Le baron contempla notre brandy cocktail et fit cette réflexion, qui projeta Cap dans une soudaine et sombre ire :

— Vous savez, Captain, c’est très mauvais pour l’estomac, de boire tant de glace que ça.

— Mauvais pour l’estomac, la glace ? Mais vous êtes ivre-mort baron, ou dénué de tout sens moral, pour avancer une telle absurdité, aussi blasphématoire qu’irrationnelle !

— Mais…

— Mais… rien du tout ! Connaissez-vous dans la nature un animal aussi vigoureux et aussi bien portant que l’ours blanc des régions polaires ?

— ???

— Non, n’est-ce pas, vous n’en connaissez pas ? Eh bien, croyez-vous que l’ours blanc s’abreuve trois fois par jour de thé bouillant ?… Du thé bouillant sur les banquises ? Mais vous êtes fou, mon cher baron !

— Pardon, Captain je n’ai jamais dit…

— Et vous avez bien fait, car vous seriez la risée de tous les gens de bon sens.

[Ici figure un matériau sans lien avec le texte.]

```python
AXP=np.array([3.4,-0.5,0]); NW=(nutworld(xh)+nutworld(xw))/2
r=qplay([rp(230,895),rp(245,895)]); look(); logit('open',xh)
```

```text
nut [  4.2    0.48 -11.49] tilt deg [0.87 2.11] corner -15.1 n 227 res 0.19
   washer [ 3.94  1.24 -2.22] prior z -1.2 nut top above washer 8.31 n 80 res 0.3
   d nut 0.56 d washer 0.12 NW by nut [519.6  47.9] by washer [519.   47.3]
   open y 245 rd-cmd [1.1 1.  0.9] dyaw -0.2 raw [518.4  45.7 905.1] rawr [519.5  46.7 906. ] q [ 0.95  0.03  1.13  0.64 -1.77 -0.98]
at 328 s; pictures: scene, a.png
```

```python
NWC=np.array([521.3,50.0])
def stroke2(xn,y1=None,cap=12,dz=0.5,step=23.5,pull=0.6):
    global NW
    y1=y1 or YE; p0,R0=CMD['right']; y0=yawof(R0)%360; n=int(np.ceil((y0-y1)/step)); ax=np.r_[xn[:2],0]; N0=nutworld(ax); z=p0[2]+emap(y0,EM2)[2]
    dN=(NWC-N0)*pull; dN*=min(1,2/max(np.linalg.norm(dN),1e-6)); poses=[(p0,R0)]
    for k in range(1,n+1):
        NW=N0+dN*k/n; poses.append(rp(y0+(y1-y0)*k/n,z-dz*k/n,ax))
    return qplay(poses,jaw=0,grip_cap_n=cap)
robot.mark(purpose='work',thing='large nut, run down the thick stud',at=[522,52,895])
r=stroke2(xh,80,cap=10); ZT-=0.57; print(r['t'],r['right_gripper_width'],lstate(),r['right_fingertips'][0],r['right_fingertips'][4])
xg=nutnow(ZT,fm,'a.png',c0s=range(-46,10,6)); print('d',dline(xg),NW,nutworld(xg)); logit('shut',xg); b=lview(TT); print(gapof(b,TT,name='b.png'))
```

Les ours blancs des régions polaires ne boivent que de l’eau frappée et ils s’en trouvent admirablement, puisque leur robustesse est passée à l’état de légende. Ne dit-on point : Fort comme un ours blanc ?

— Évidemment.

— Et, puisque nous en sommes sur cette question des ours blancs, voulez-vous me permettre mon cher Allais, et vous aussi mon cher Labitte de Montripier, de vous révéler un fait d’autant moins connu des naturalistes que je n’en ai encore fait part à personne ?

— C’est une bonne fortune pour nous, Captain, et un honneur.

— Savez-vous pourquoi les ours blancs sont blancs ?

— Dam !

— Les ours blancs sont blancs parce que ce sont de vieux ours.

— Mais, pourtant les jeunes… ?

— Il n’y a pas de jeunes ours blancs. Tous les ours blancs sont de vieux ours, comme les hommes qui ont les cheveux blancs sont de vieux hommes.

— Êtes-vous bien sûr, Captain ?

— Je l’ai expérimenté moi-même. L’ours, en général, est un plantigrade extrêmement avisé et fort entendu pour tout ce qui concerne l’hygiène et la santé. Dès qu’un ours quelconque, brun, noir, gris, se sent vieillir, dès qu’il aperçoit dans sa fourrure les premiers poils blancs, oh ! alors, il ne fait ni une ni deux : il file dans la direction du Nord, sachant parfaitement qu’il n’y a qu’un procédé pour allonger ses jours, c’est l’eau frappée. Vous entendez bien, Montripier, l’eau frappée !

— C’est très curieux ce que vous nous contez là, Captain !

— Et cela est si vrai qu’on ne rencontre jamais de vieux ours ou des squelettes d’ours dans aucun pays du monde. Vous êtes-vous parfois promené dans les Pyrénées ?

— Assez souvent.

— Eh bien ! la main sur la conscience, avez-vous jamais rencontré un vieux ours ou un cadavre d’ours sur votre chemin ?

— Jamais.

— Ah ! vous voyez bien. Tous les ours viennent vieillir et mourir doucement dans les régions arctiques.

— De sorte qu’on aurait droit d’appeler ce pays l’arctique de la mort.

— Montripier, vous êtes très bête !… On pourrait élever une objection à ma théorie de l’ours blanc : c’est la forme de ces animaux, différente de celle des autres ours.

— Ah ! oui.

— Cette objection n’en est pas une. L’ours blanc ne prend cette forme allongée que grâce à son régime exclusivement ichtyophagique.

À ce moment, Cap affecta une attitude si triomphante que nous tînmes pour parole d’évangile cette dernière assertion, d’une logique pourtant peu aveuglante.

Et nous dégustâmes sur l’heure un rocky mountain punch[2] avec énormément de glace dedans, pour nous assurer une vieillesse vigoureuse.


  1. Glace en petits morceaux, quelques gouttes d’angustura, une demi-cuillerée de crème de noyaux, une autre de curaçao, finissez avec fine champagne. Agitez, passez zeste de citron, buvez.
  2. Dans un verre à gobbler rempli de glace pilée, deux cuillerées de sucre en poudre, le jus d’un demi-citron, demi-verre de vieux rhum, une cuillerée à bouche de marasquin, finir avec du Saint-Marceaux, un morceau de sucre candi, fruits selon la saison. Dégustez avec un chalumeau.